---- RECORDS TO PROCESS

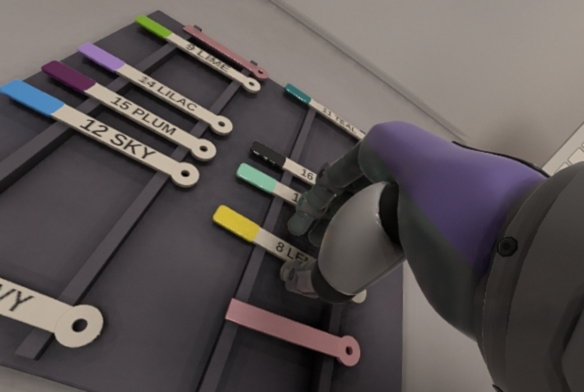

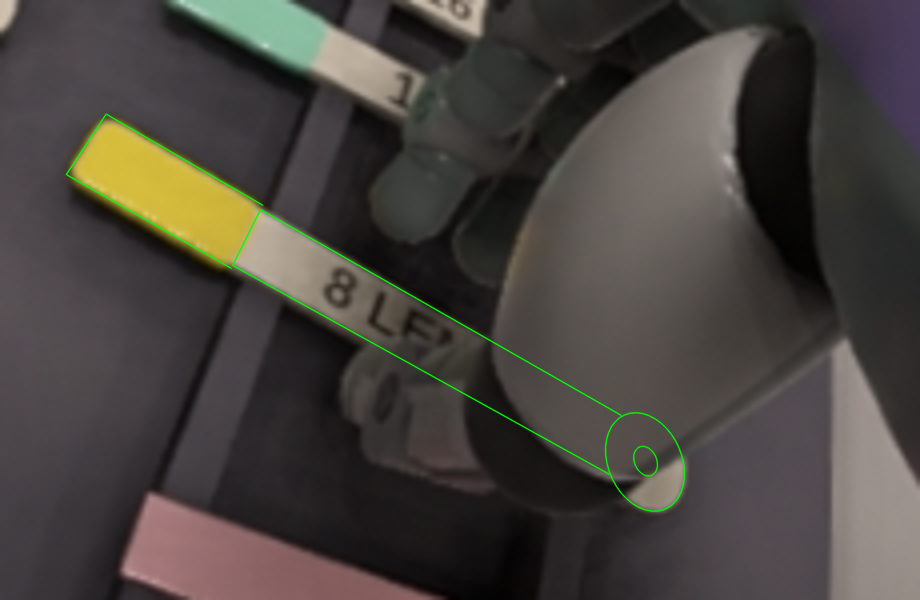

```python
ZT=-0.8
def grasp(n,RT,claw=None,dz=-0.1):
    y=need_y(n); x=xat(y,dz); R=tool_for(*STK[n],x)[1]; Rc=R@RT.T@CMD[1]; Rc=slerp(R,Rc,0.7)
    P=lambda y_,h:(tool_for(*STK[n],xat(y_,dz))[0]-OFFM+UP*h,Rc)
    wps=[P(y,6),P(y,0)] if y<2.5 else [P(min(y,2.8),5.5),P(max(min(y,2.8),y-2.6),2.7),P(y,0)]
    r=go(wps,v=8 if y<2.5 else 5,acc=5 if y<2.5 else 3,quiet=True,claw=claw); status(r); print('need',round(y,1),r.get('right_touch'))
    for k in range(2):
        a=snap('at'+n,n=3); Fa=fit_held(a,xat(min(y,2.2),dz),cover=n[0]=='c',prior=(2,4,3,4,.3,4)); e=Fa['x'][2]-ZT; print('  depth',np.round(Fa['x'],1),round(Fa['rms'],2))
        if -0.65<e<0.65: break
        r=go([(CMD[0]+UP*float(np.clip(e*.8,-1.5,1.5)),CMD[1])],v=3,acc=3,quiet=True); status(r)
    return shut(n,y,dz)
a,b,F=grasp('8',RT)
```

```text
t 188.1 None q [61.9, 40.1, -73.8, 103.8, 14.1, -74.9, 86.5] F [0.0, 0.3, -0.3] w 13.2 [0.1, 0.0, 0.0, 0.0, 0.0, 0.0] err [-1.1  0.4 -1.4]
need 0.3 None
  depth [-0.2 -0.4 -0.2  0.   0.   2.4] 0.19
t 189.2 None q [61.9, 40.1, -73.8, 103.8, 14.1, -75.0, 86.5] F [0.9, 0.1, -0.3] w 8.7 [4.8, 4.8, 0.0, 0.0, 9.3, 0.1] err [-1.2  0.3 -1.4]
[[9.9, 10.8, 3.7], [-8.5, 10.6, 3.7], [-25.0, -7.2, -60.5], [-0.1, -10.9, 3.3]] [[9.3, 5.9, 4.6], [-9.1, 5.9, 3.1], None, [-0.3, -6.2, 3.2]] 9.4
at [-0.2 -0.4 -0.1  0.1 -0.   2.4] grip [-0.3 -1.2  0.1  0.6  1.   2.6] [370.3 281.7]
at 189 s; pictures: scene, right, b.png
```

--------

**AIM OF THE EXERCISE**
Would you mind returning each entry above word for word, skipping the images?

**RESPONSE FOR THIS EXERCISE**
```python
ZT=-0.8
def grasp(n,RT,claw=None,dz=-0.1):
    y=need_y(n); x=xat(y,dz); R=tool_for(*STK[n],x)[1]; Rc=R@RT.T@CMD[1]; Rc=slerp(R,Rc,0.7)
    P=lambda y_,h:(tool_for(*STK[n],xat(y_,dz))[0]-OFFM+UP*h,Rc)
    wps=[P(y,6),P(y,0)] if y<2.5 else [P(min(y,2.8),5.5),P(max(min(y,2.8),y-2.6),2.7),P(y,0)]
    r=go(wps,v=8 if y<2.5 else 5,acc=5 if y<2.5 else 3,quiet=True,claw=claw); status(r); print('need',round(y,1),r.get('right_touch'))
    for k in range(2):
        a=snap('at'+n,n=3); Fa=fit_held(a,xat(min(y,2.2),dz),cover=n[0]=='c',prior=(2,4,3,4,.3,4)); e=Fa['x'][2]-ZT; print('  depth',np.round(Fa['x'],1),round(Fa['rms'],2))
        if -0.65<e<0.65: break
        r=go([(CMD[0]+UP*float(np.clip(e*.8,-1.5,1.5)),CMD[1])],v=3,acc=3,quiet=True); status(r)
    return shut(n,y,dz)
a,b,F=grasp('8',RT)
```

```text
t 188.1 None q [61.9, 40.1, -73.8, 103.8, 14.1, -74.9, 86.5] F [0.0, 0.3, -0.3] w 13.2 [0.1, 0.0, 0.0, 0.0, 0.0, 0.0] err [-1.1  0.4 -1.4]
need 0.3 None
  depth [-0.2 -0.4 -0.2  0.   0.   2.4] 0.19
t 189.2 None q [61.9, 40.1, -73.8, 103.8, 14.1, -75.0, 86.5] F [0.9, 0.1, -0.3] w 8.7 [4.8, 4.8, 0.0, 0.0, 9.3, 0.1] err [-1.2  0.3 -1.4]
[[9.9, 10.8, 3.7], [-8.5, 10.6, 3.7], [-25.0, -7.2, -60.5], [-0.1, -10.9, 3.3]] [[9.3, 5.9, 4.6], [-9.1, 5.9, 3.1], None, [-0.3, -6.2, 3.2]] 9.4
at [-0.2 -0.4 -0.1  0.1 -0.   2.4] grip [-0.3 -1.2  0.1  0.6  1.   2.6] [370.3 281.7]
at 189 s; pictures: scene, right, b.png
```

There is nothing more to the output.